UE CONTRO RECLUTAMENTO MINORI
Antoci: “Approvazione risoluzione passo avanti importante”.
Strasburgo, 18 giugno 2026 – Il Parlamento europeo ha approvato una risoluzione dedicata al crescente fenomeno del reclutamento dei minori da parte della criminalità organizzata, riconoscendo per la prima volta a livello europeo la gravità di una strategia criminale che coinvolge sempre più bambini e adolescenti nelle attività delle mafie e delle organizzazioni criminali.
L’europarlamentare del Movimento 5 Stelle Giuseppe Antoci, tra i relatori della risoluzione, ha chiesto un’azione europea coordinata per prevenire lo sfruttamento dei minori, colpire duramente i reclutatori e offrire ai giovani percorsi concreti di riscatto e inclusione.
“Le mafie non si limitano più a controllare territori e affari illeciti. Oggi puntano direttamente ai nostri ragazzi, ai più fragili, ai più esposti, trasformandoli in strumenti usa e getta per il traffico di droga, la violenza e la criminalità. È un attacco al futuro delle nostre comunità e dell’Europa intera”, dichiara Antoci.
“Un ragazzo reclutato dalla criminalità organizzata non è il problema: è il sintomo di un fallimento sociale che le mafie sfruttano senza scrupoli. Per questo dobbiamo colpire chi recluta, chi finanzia e chi dirige queste reti criminali, senza criminalizzare le vittime”, conclude Antoci.
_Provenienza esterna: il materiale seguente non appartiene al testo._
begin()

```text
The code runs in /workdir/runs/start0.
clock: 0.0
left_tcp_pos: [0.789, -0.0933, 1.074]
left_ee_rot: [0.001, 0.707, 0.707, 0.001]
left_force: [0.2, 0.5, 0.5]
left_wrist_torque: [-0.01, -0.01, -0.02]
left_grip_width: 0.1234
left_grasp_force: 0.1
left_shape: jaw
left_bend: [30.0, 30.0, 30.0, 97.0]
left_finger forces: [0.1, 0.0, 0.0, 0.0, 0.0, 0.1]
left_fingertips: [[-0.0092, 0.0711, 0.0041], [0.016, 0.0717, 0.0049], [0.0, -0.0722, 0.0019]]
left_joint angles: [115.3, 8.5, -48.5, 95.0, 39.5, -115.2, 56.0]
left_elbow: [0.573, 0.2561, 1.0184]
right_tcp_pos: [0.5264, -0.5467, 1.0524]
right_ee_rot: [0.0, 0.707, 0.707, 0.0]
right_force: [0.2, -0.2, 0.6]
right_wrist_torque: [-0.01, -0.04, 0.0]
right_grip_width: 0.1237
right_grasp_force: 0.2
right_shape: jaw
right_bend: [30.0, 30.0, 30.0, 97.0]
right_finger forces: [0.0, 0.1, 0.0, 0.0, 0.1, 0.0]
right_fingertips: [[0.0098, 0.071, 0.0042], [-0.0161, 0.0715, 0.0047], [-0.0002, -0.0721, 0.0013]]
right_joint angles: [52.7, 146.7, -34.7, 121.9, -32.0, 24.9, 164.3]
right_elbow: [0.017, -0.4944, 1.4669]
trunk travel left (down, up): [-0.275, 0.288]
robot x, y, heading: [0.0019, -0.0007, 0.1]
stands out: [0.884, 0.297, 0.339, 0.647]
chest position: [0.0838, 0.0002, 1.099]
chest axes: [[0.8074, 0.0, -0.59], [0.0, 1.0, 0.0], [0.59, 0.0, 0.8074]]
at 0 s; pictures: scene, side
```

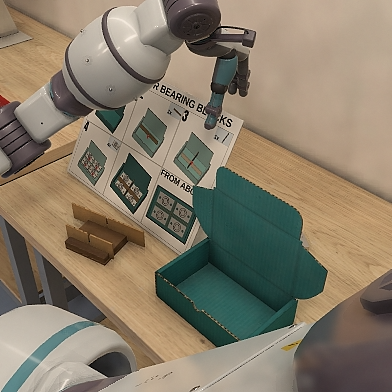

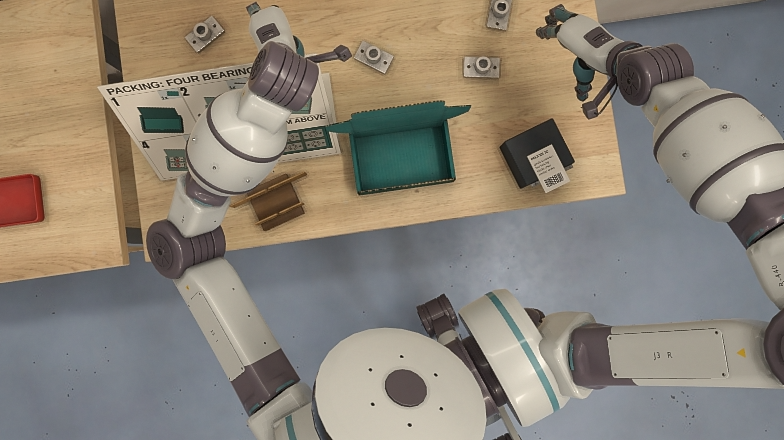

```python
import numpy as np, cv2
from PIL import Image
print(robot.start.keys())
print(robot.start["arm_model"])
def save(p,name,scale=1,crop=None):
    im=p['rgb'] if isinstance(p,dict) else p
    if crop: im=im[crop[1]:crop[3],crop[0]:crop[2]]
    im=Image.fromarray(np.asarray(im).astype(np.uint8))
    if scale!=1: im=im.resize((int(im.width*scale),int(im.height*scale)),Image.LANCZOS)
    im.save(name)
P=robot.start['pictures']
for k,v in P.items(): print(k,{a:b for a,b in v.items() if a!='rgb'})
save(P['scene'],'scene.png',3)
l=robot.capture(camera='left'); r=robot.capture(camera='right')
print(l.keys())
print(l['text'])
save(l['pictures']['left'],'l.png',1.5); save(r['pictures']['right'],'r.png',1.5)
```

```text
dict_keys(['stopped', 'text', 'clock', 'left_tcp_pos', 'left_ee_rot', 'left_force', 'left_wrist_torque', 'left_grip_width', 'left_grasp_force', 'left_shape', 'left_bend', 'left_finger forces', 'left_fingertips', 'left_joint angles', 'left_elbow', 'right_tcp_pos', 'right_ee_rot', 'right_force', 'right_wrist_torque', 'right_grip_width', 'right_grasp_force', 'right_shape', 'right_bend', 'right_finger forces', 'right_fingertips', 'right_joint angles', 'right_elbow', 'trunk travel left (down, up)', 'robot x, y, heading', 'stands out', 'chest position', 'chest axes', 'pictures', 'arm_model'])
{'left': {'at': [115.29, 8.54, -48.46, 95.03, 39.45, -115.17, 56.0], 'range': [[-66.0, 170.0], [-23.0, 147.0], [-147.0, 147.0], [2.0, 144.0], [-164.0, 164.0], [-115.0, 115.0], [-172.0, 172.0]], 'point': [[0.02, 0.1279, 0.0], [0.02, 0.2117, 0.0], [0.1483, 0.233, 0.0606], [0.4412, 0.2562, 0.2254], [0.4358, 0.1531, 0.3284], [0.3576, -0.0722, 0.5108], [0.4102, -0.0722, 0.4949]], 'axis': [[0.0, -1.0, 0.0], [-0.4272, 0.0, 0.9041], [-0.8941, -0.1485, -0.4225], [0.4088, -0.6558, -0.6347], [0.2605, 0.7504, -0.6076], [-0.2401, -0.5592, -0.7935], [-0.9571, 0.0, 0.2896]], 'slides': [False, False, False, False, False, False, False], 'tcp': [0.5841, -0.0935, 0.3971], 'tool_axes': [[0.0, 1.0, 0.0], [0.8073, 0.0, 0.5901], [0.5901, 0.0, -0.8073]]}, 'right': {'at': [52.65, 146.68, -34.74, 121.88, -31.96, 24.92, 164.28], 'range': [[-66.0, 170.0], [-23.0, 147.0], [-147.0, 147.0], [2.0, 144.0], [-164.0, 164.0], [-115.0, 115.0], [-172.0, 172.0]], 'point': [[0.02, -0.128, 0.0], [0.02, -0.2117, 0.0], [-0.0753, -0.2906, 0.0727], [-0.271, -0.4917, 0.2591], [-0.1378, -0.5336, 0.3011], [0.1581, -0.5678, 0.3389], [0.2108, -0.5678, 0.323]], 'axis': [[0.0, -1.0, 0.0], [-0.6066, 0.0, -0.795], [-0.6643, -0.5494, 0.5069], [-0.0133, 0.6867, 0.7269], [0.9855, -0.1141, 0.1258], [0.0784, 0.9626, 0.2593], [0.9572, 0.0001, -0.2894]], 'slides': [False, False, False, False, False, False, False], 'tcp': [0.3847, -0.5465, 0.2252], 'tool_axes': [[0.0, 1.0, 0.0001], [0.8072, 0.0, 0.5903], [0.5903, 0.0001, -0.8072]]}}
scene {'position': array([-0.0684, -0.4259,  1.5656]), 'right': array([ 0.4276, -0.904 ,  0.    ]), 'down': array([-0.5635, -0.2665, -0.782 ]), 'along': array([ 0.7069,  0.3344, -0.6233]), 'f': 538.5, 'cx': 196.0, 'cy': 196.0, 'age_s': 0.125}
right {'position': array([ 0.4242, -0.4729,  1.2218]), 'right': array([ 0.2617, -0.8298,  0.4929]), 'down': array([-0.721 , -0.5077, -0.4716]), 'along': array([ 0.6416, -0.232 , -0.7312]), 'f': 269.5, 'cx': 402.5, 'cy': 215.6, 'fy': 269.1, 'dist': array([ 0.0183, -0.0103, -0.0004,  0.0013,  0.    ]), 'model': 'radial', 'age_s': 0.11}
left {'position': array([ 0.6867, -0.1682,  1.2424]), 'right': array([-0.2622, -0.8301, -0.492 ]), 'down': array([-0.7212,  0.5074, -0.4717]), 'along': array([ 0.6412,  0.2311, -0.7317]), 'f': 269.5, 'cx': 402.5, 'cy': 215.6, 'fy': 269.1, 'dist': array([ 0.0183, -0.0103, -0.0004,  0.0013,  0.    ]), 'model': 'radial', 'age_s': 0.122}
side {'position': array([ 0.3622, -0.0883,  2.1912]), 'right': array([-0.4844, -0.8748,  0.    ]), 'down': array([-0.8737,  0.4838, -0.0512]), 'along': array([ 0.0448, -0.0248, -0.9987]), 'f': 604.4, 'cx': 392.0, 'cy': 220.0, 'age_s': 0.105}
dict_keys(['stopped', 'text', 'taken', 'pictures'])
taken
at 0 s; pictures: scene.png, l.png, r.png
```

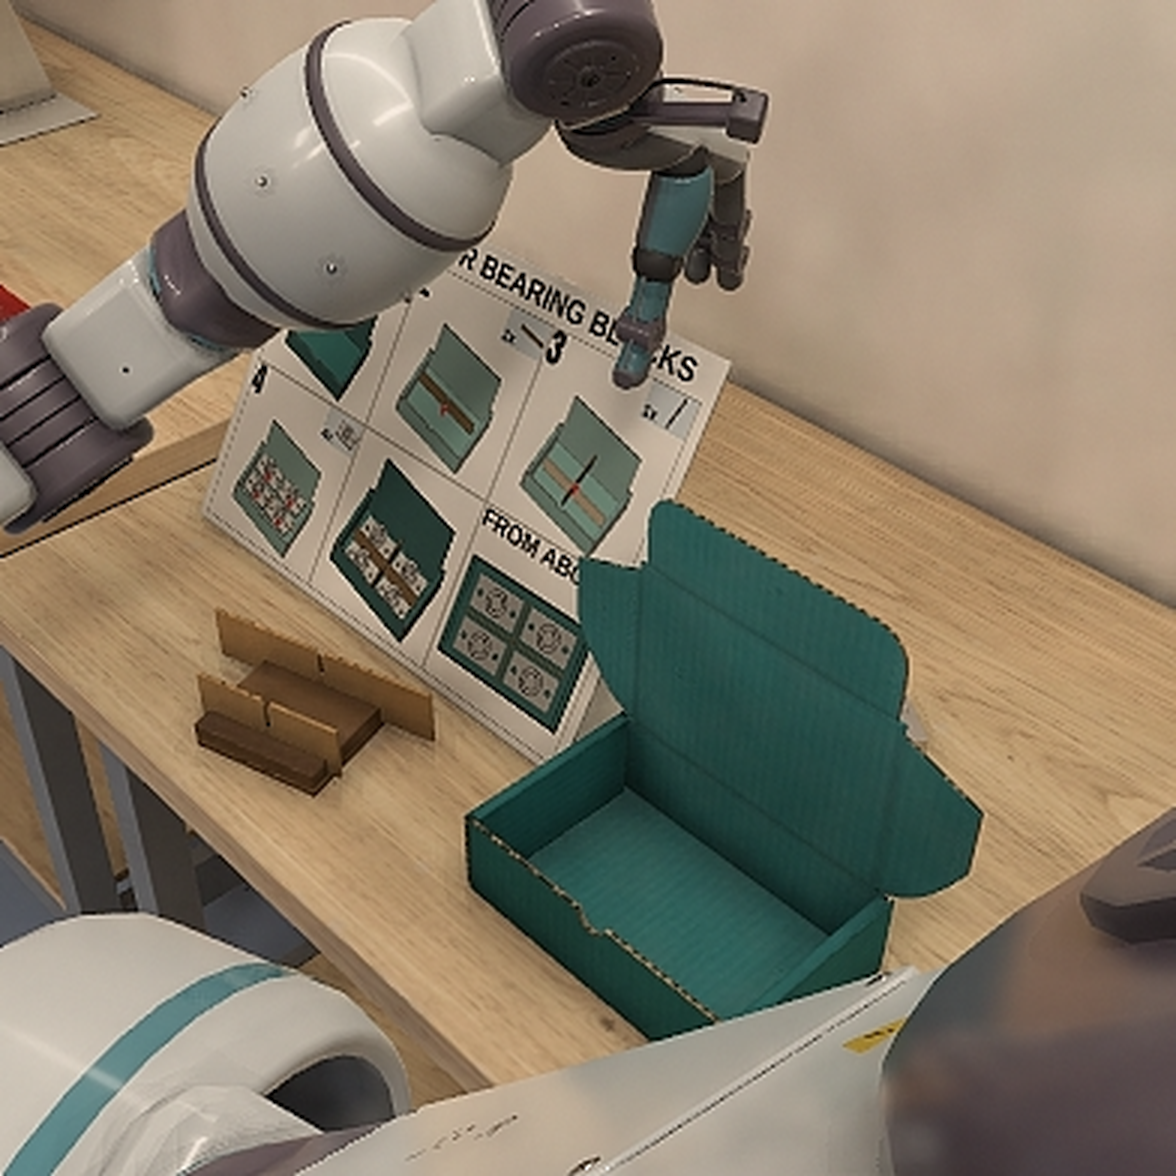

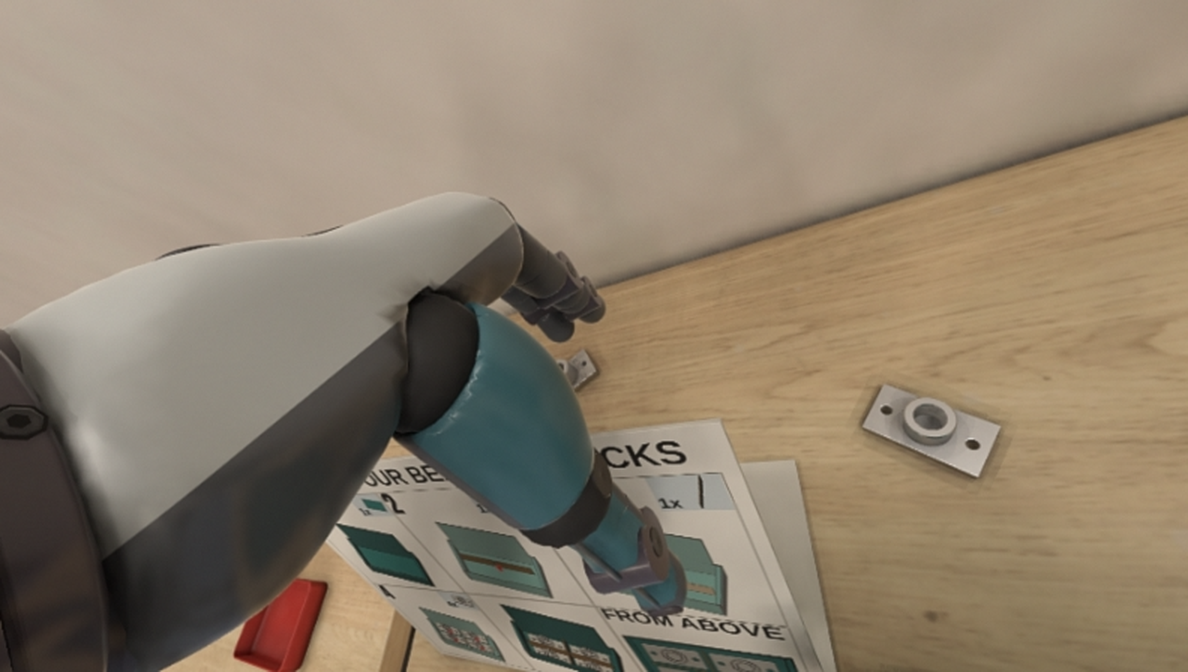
La risoluzione approvata dal Parlamento europeo punta a rafforzare la cooperazione tra gli Stati membri, migliorare il monitoraggio del fenomeno, contrastare il reclutamento online attraverso social network e piattaforme digitali e investire in scuola, sport, servizi sociali e opportunità lavorative nei territori più vulnerabili.